O consórcio vencedor da concorrência promete incorporar 53 novos aviões à decrépita frota da TAP, reforçar as conexões com o Brasil e Estados Unidos e destinar 10% dos lucros aos seus mais de 13.000 funcionários. O novo proprietário não poderá realizar demissões coletivas nos três primeiros anos e terá preferência para a compra dos 34% restantes do capital acionário, que deverá ser entregue pelo Governo nos próximos três anos.

No ano passado, a TAP teve prejuízo de 44 milhões de euros, com uma dívida de 1,06 bilhão de euros e um capital passivo de 511 milhões.

No ano passado, a TAP teve prejuízo de 44 milhões de euros (154,7 milhões de reais), com uma dívida de 1,06 bilhão de euros (3,7 bilhões de reais) e um capital passivo de 511 milhões (1,8 bilhão de reais).
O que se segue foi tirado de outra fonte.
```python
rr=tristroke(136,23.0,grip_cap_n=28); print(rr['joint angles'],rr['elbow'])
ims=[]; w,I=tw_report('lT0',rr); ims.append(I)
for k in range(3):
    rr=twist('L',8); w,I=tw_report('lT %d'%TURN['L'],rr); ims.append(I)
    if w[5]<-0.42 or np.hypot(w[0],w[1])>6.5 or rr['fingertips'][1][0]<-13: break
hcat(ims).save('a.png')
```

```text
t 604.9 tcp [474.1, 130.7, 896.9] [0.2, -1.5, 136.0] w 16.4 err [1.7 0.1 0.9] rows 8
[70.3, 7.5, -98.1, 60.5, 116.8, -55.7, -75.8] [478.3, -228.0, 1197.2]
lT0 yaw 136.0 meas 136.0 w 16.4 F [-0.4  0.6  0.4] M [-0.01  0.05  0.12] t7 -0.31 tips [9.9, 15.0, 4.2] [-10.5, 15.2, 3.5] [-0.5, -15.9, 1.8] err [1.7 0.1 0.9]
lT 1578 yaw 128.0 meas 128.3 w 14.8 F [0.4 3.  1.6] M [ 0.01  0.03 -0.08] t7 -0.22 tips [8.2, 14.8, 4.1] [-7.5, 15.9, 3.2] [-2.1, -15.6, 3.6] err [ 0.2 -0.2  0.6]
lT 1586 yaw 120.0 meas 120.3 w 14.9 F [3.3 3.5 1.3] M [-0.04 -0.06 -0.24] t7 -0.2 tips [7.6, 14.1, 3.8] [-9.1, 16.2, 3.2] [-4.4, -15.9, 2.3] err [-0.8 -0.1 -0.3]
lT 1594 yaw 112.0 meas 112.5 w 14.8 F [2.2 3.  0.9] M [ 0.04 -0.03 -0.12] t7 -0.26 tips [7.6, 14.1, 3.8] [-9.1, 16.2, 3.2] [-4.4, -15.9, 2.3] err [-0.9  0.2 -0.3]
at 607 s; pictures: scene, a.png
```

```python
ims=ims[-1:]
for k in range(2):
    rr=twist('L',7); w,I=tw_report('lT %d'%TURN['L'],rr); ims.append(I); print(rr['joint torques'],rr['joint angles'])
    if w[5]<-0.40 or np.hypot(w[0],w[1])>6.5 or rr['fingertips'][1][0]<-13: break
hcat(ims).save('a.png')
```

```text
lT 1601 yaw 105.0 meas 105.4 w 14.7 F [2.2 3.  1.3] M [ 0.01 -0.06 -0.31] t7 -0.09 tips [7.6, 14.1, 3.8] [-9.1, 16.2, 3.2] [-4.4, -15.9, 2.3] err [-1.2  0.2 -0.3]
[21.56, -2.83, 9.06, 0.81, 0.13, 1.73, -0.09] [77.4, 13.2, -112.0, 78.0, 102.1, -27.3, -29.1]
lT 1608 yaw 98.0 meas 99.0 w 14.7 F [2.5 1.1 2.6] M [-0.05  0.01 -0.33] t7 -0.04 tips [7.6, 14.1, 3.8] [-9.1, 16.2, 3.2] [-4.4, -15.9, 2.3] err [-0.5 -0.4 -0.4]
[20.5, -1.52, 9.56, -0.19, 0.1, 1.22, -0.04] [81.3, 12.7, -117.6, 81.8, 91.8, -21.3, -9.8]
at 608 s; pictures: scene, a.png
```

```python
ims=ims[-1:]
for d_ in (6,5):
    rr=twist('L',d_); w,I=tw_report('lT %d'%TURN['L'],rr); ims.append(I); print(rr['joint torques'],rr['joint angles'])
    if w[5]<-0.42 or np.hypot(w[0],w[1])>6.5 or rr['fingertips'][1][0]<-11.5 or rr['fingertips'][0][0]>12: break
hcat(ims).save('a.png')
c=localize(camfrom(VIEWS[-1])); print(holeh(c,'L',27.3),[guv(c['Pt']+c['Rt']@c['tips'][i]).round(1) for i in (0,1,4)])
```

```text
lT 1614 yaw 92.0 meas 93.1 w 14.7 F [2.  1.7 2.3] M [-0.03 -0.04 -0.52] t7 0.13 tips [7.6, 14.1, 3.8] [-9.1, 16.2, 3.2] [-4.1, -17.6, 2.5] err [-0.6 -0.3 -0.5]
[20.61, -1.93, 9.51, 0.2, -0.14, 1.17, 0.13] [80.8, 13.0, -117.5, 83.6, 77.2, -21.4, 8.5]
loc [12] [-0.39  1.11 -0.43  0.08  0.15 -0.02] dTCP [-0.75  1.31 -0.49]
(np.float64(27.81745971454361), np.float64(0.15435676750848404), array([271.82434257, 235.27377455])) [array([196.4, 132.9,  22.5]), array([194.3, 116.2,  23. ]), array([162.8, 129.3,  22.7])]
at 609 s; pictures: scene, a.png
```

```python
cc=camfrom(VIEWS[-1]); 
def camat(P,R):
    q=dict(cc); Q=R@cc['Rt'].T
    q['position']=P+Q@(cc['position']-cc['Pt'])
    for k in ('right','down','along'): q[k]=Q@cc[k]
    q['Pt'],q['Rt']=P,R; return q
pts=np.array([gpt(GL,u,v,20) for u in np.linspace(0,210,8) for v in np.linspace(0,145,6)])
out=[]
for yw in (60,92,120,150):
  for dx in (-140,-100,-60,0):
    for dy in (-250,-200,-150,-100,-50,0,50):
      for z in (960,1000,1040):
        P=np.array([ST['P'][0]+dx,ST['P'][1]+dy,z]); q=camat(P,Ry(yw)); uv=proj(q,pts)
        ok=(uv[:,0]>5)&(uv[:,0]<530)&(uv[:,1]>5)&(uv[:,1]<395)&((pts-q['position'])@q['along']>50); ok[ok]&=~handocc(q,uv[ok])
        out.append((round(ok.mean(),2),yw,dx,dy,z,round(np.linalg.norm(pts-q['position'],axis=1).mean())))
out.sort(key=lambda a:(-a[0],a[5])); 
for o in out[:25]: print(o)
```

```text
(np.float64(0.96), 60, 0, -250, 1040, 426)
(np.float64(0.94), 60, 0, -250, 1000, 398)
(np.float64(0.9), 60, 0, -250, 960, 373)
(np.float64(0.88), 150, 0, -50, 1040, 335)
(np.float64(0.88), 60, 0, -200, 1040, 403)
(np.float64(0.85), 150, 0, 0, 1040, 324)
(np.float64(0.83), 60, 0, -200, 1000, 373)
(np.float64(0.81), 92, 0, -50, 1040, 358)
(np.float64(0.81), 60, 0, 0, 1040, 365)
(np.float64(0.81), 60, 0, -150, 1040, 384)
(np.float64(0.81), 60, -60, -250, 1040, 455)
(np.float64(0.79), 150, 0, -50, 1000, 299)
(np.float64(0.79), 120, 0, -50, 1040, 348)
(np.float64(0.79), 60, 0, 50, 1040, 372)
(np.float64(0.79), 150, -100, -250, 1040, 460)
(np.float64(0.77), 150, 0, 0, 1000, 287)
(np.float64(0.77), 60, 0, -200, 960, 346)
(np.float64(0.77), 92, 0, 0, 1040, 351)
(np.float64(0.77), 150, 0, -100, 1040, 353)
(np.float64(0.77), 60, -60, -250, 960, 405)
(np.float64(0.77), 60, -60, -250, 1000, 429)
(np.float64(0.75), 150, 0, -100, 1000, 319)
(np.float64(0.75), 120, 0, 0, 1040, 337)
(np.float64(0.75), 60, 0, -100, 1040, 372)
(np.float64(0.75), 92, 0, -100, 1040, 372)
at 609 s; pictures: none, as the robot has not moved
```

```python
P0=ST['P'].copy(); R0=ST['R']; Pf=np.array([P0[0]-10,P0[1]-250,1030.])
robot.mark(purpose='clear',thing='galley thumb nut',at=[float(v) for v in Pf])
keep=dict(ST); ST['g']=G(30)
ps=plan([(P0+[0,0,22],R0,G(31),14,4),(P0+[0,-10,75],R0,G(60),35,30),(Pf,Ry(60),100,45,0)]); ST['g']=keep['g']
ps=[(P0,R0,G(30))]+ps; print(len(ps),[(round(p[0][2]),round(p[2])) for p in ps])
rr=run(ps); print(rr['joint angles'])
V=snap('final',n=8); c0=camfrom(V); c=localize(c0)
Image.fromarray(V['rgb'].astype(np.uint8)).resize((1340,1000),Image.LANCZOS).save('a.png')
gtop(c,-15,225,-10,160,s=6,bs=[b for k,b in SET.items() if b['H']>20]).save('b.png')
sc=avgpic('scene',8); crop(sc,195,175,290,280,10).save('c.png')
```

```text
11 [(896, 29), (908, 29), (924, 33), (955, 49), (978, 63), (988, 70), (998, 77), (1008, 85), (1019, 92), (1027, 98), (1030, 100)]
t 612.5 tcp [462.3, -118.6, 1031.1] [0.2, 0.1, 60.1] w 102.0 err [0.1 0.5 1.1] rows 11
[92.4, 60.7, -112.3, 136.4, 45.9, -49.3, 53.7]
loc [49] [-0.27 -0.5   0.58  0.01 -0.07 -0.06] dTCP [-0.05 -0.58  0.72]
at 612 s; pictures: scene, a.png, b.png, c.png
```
A oferta de Neelman, segundo o que se sabia até agora, diferenciava-se muito pouco da outra finalista, a do colombiano Germán Efremovich, que há três anos esteve na iminência de assumir 100% da TAP. A falta de garantias complicou aquele processo de privatização. Agora, Efremovich – proprietário da Avianca – oferecia 150 milhões de euros imediatos para capitalizar a empresa, além de 100 milhões na forma de 12 aviões já disponíveis para operar. Ele também prometia a renovação da companhia Portugalia, que tem 38 aviões operando voos de curta distância. Seu plano estratégico passava por reforçar as operações de voos para a América do Sul e Estados Unidos, além de aproveitar o aeroporto de Beja como centro logístico do grupo. Também prometia distribuir 10% a 20% dos lucros para os funcionários.

A empresa Transportes Aéreos Portugueses (TAP) foi criada pelo Estado luso em 1945. Têm 13.268 funcionários, 500 a mais do que há ano, e uma frota de 77 aviões.

As regras da Comunidade Europeia proibiam a injeção de dinheiro público na empresa se ela não apresentasse um plano de reajuste de pessoal e eliminação de rotas. Neste ano, a TAP já havia sofrido um golpe ao perder o monopólio dos voos para o arquipélago dos Açores, que desde março passaram a ser operados também por companhias low cost, reduzindo a fatia de mercado da estatal.

A privatização da TAP encerra quase 30 anos de tentativas nesse sentido. Em 1991, o então primeiro-ministro socialista António Guterres chegou a um acordo para vender 25% da empresa à extinta Swissair, mas o negócio não prosperou. Dez anos depois, houve uma nova tentativa de acordo com a companhia suíça, que acabou indo à falência. Os esforços para privatizar a TAP foram retomados na época do premiê José Sócrates e depois com Passos Coelho. Agora, finalmente, o Governo português se desfez de 61% (mais 5% pertencentes aos funcionários), com o compromisso de entregar o restante em três anos.

A privatização sempre foi duramente contestada por sindicatos e movimentos sociais. No último ano, sucessivas greves contribuíram para o expressivo prejuízo operacional da empresa. Em maio, os pilotos realizaram 10 dias consecutivos de paralisação, sem obter nenhuma das suas reivindicações. Também na semana passada, um juiz expediu liminar suspendendo a privatização, mas o Governo alegou “interesse nacional”, e o processo foi retomado.